A British book for children, set 6,000 years ago, about a boy who tries to rid the world of an evil demon with only a wolf cub for company, is to be made into a Hollywood film produced by Sir Ridley Scott.

Michelle Paver, the Wimbledon-based author, has signed a $4m (£2.1m) deal with the Fox film studio for Scott's company, Scott Free, to develop her book Wolf Brother and five planned sequels. The series will be called The Chronicles of Ancient Darkness.

Scott, whose films as director include Gladiator, Blade Runner and Alien, said: " Wolf Brother is an enchanting book. Michelle has created a world that we have not seen before in any previous film."

The book tells the story of 12-year-old Torak, who lives in a forest peopled by hunter-gatherers.

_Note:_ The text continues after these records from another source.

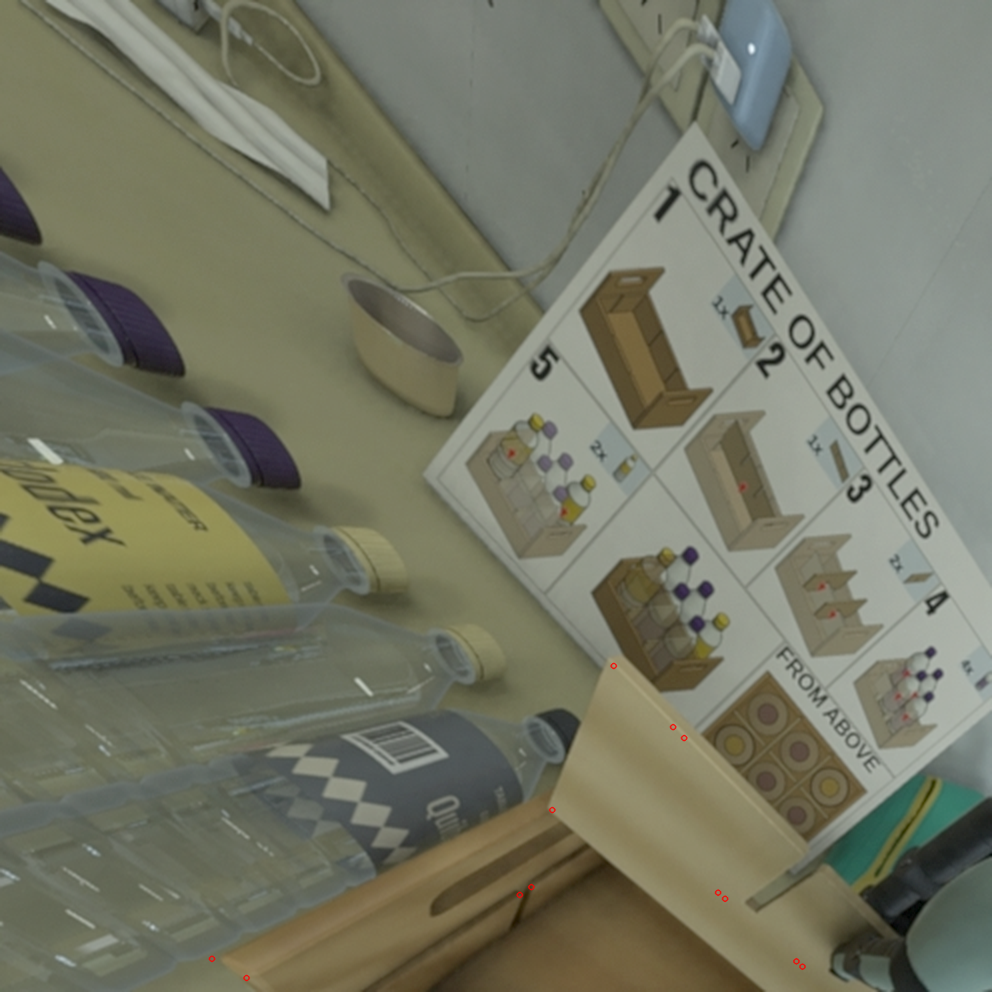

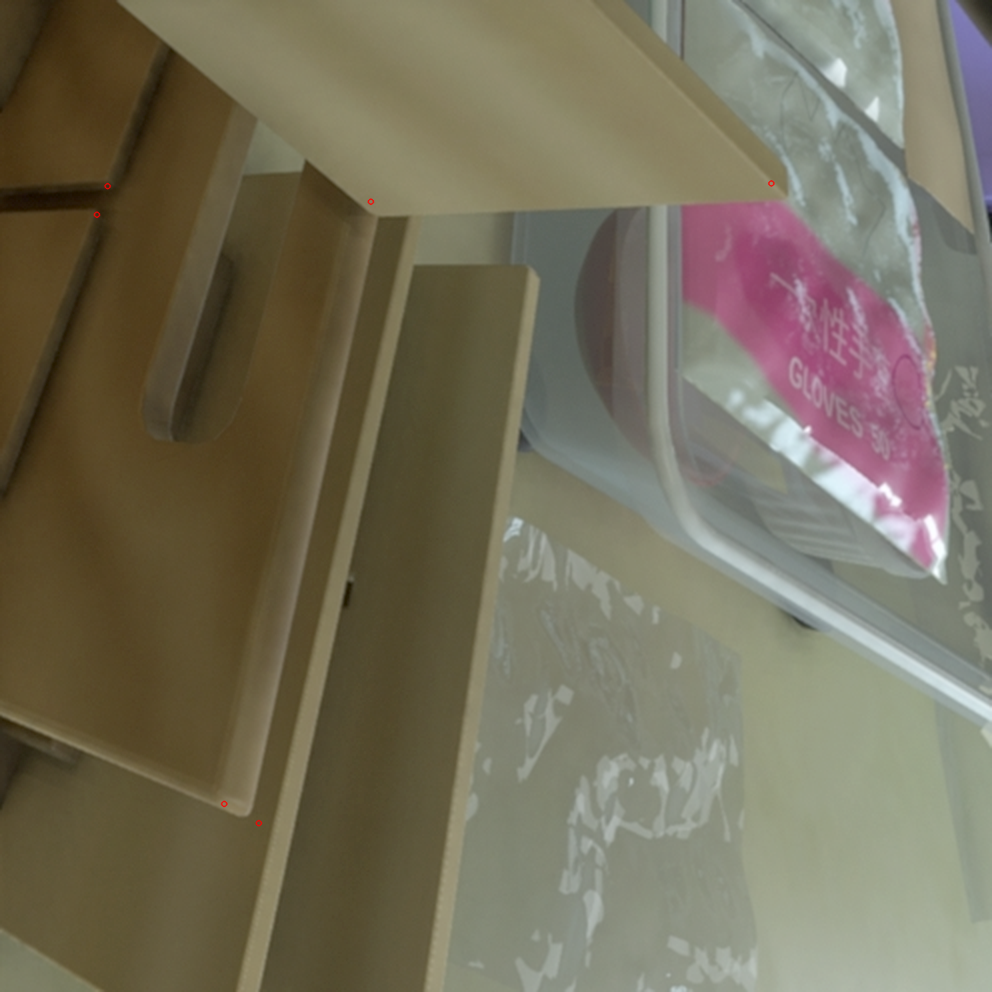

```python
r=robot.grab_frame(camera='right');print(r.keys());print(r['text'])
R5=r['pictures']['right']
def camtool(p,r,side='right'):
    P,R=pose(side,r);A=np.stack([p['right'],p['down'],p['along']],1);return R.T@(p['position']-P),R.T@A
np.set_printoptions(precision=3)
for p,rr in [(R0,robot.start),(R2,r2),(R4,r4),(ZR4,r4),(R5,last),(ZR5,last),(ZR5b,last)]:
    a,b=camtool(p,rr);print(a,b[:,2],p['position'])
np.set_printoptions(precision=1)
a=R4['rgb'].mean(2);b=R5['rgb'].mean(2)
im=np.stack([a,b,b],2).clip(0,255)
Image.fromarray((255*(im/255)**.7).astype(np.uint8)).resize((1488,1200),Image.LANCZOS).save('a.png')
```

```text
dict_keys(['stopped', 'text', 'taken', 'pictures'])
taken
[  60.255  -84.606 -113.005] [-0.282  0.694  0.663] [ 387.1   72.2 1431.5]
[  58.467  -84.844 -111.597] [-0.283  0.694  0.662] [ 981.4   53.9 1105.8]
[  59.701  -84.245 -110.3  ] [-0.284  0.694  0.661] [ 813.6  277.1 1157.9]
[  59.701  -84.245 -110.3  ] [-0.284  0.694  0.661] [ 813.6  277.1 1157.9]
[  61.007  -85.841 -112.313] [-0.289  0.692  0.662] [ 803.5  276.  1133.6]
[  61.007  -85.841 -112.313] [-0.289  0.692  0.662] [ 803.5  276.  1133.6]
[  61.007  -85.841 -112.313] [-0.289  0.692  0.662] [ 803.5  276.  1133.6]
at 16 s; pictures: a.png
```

He sets out to conquer an evil spirit living in the body of a bear, which has killed his father.

Since it was published in 2004, Wolf Brother has sold more than 110,000 copies in hardback, and has earned £5m in rights sales in 31 countries. It is due to be published in the United States next month.

Paver said: "Ridley Scott is an ideal fit. He really gets the world that I've tried to create. All of his great films are characterised by the fact that he creates a world - for example, the world of the future in Blade Runner."

Casting for the first feature film has not yet begun, but Paver would like Sir Ian McKellen, who recently recorded the audio-book version of Wolf Brother, to play the part of a character called The Walker.

The author, who is now working on the second book in the series, Spirit Walker, says she has been carrying the story around with her since she was a child. She wrote a prototype as a student of biochemistry at Oxford University, but then spent 13 years working as an intellectual property lawyer in London. Finally, she quit her regular salary to take up writing and cut her authorial teeth on historical novels.

Comparisons with J K Rowling - whose Harry Potter books have been turned intoa Hollywood series - are being made but, while Paver finds such parallels "flattering", she insists that Wolf Brother is "very different".